1. Impressive Earnings Surprise Track Record

Amphenol has delivered positive earnings surprises in 8 of the past 10 quarters, with an average upside of 4.2% relative to consensus estimates. This consistency stems from disciplined cost management and a diversified end-market exposure, particularly in 5G infrastructure and automotive electronics. In the most recent quarter, gross margin expanded by 120 basis points year-over-year, driven by higher factory utilization in China and North America. Backlog stood at $3.5 billion at quarter end, up 18% over the prior year, setting the stage for another potential upside when the company reports later this month.

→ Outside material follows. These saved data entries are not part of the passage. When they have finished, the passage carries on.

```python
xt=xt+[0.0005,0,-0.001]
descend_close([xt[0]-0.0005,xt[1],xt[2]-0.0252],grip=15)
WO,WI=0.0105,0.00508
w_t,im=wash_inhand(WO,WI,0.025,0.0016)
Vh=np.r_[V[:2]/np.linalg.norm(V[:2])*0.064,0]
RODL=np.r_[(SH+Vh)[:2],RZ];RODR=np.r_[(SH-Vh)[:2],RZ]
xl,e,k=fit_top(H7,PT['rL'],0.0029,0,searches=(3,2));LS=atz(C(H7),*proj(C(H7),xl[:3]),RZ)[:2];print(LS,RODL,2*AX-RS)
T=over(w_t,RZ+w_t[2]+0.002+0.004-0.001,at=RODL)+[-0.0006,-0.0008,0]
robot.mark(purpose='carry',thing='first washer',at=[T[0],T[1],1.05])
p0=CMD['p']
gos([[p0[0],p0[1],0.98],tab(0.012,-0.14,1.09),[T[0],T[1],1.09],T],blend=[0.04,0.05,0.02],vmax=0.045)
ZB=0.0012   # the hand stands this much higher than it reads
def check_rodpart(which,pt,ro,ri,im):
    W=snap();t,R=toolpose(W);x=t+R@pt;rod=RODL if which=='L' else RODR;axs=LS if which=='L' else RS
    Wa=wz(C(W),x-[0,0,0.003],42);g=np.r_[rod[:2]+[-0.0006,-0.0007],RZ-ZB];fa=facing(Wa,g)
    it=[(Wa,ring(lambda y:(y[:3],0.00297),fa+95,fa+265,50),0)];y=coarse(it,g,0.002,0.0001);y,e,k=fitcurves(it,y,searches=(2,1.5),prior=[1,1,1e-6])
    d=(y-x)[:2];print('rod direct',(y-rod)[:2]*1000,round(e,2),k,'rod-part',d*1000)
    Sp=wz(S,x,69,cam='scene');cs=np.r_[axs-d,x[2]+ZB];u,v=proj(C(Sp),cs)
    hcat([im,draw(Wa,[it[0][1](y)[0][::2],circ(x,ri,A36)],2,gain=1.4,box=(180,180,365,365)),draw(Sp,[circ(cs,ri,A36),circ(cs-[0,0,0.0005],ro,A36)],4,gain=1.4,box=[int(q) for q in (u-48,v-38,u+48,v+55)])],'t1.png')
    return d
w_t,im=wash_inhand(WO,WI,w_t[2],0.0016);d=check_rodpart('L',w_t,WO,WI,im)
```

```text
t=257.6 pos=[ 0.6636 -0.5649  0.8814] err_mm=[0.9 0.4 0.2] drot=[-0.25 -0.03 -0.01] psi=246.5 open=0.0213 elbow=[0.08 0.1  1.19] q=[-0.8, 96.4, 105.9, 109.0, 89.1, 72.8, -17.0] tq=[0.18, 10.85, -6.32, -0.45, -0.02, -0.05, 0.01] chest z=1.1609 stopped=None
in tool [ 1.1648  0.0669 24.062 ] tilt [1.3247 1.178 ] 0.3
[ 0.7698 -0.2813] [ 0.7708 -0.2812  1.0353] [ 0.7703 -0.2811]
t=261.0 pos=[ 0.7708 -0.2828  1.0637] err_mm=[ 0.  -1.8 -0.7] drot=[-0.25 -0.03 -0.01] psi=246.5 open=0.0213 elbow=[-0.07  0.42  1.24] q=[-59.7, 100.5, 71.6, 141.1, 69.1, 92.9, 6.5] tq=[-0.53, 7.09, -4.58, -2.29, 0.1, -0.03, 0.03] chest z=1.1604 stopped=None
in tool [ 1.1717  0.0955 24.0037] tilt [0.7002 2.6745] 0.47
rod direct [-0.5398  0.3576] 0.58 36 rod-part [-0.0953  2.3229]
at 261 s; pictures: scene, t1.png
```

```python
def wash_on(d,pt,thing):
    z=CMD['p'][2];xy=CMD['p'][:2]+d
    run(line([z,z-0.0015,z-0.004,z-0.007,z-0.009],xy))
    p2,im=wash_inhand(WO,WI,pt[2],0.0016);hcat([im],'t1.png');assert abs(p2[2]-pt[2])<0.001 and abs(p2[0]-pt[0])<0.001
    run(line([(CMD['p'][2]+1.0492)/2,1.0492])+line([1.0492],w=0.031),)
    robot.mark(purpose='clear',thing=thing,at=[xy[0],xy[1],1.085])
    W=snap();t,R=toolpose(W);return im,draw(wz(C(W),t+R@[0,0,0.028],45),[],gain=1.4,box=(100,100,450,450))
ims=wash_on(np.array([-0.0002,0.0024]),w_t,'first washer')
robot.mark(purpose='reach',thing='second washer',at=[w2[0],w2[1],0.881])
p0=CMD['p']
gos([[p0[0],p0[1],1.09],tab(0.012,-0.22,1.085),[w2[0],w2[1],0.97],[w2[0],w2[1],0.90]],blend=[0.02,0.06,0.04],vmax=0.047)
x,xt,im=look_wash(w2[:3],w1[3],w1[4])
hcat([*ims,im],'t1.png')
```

2. Strong Long-Term Growth Profile Supported by Zacks Style Scores

Zacks Premium assigns Amphenol an 'A' rating across Value, Growth and Momentum style scores, reflecting low forward valuation multiples relative to peers, a three-year EPS compound annual growth rate of 15%, and positive price trends over the past six months. Revenue has grown at a 10% CAGR over the last five years, underpinned by secular adoption of fiber-optic networks and electrification in automotive platforms. Management’s long-term target calls for mid-teens top-line growth and operating margin expansion of 25–50 basis points per year, driven by ongoing mix shifts toward higher-value products and disciplined capital allocation.